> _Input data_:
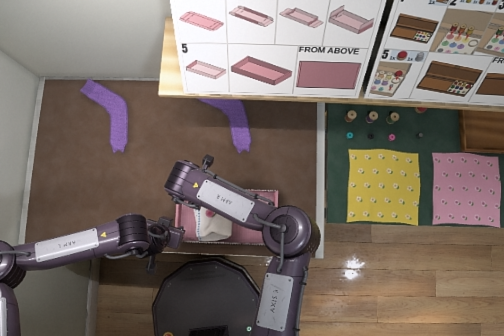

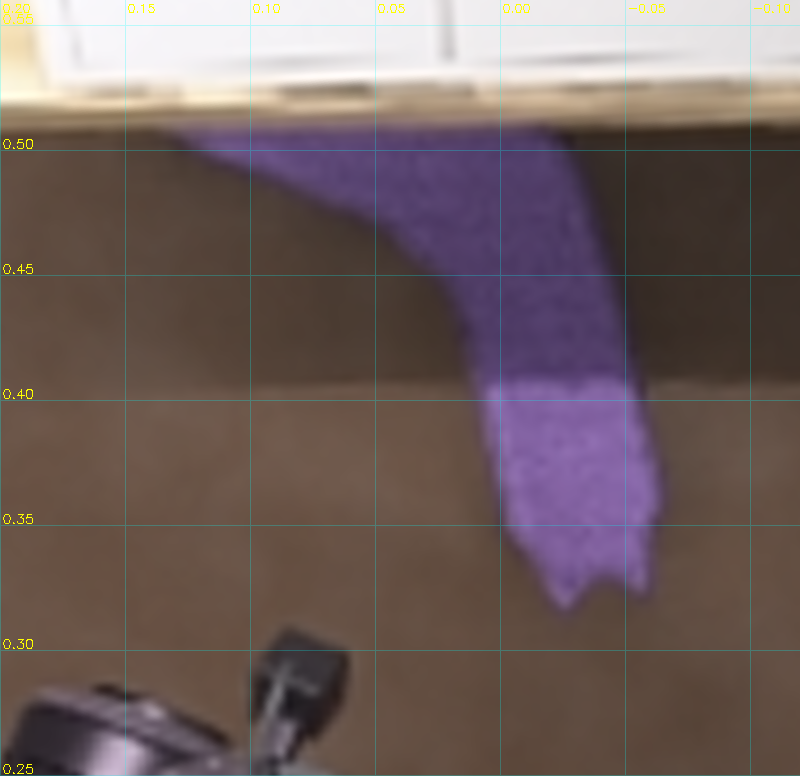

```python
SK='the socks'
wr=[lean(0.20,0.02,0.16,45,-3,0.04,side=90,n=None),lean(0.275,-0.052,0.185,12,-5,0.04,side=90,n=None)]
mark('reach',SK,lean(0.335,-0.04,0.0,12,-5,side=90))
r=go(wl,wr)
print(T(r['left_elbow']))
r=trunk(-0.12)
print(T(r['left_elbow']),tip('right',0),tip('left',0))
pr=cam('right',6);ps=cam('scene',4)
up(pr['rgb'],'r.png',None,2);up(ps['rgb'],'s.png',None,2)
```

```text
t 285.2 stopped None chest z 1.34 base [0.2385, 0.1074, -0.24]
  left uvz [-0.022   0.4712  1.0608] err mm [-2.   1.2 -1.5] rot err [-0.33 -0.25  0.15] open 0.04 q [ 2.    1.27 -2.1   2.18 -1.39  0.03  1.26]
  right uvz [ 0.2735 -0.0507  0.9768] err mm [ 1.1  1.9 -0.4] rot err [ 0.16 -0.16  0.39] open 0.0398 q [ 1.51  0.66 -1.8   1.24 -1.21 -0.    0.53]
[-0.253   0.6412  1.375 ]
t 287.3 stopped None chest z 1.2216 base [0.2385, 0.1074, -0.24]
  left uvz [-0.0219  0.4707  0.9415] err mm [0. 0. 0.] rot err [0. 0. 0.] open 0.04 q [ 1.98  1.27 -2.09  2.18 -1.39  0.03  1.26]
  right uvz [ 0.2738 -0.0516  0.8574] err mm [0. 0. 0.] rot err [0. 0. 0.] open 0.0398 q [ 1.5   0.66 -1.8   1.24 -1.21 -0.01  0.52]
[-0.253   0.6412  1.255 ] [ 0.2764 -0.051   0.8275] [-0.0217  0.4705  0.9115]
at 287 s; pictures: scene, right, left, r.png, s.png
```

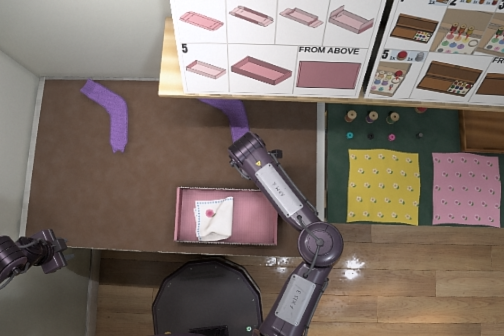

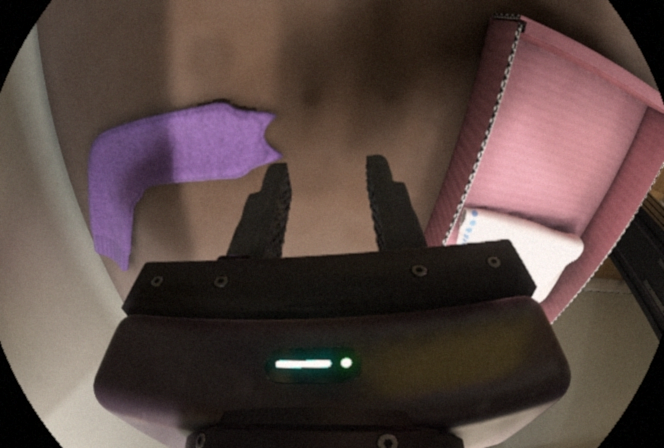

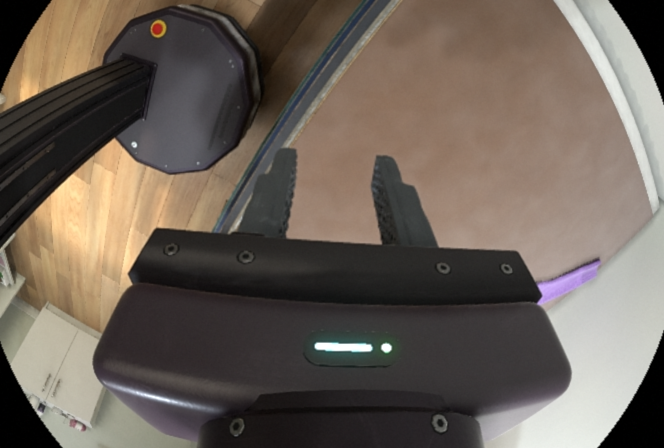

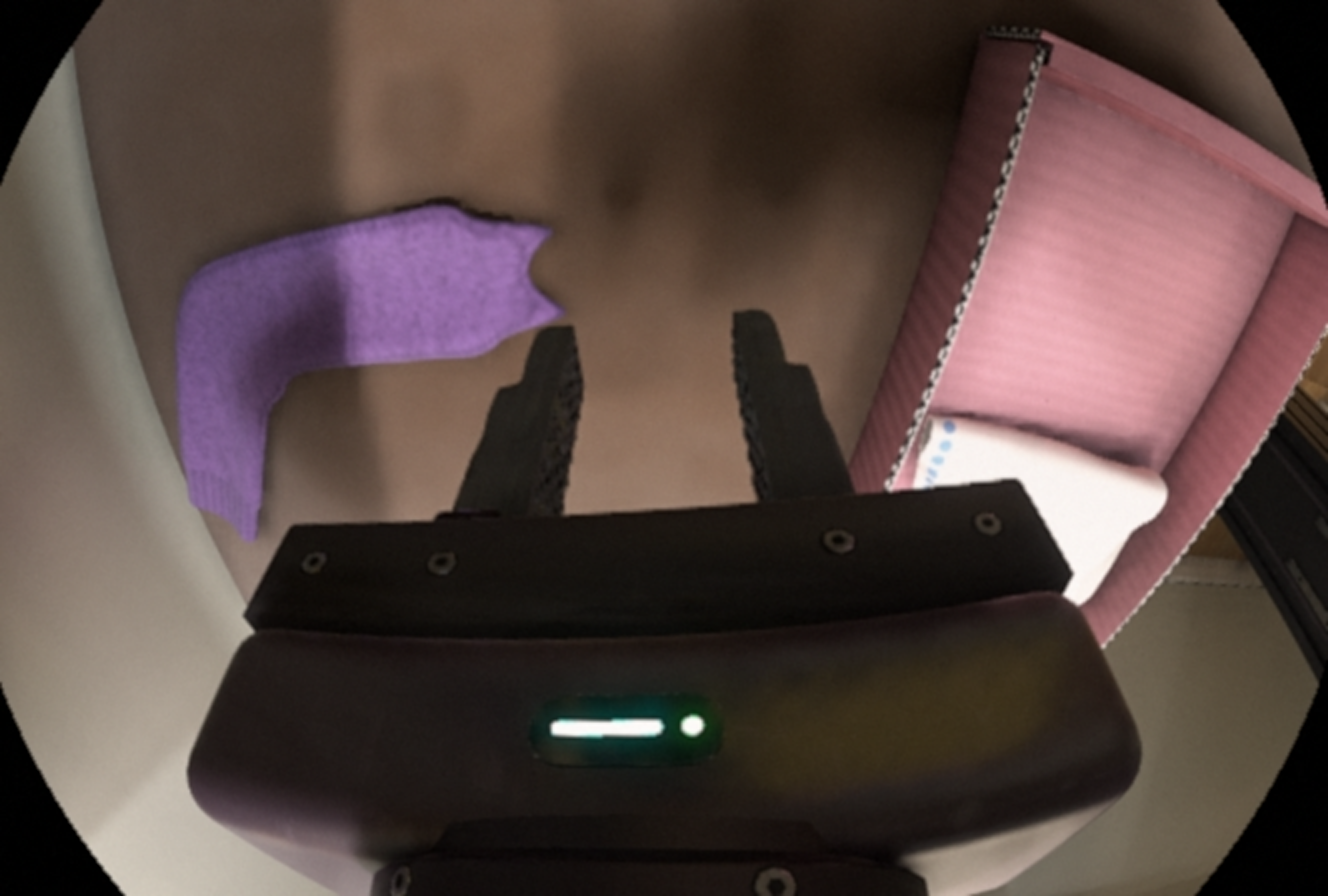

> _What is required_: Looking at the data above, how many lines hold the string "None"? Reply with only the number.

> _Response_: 4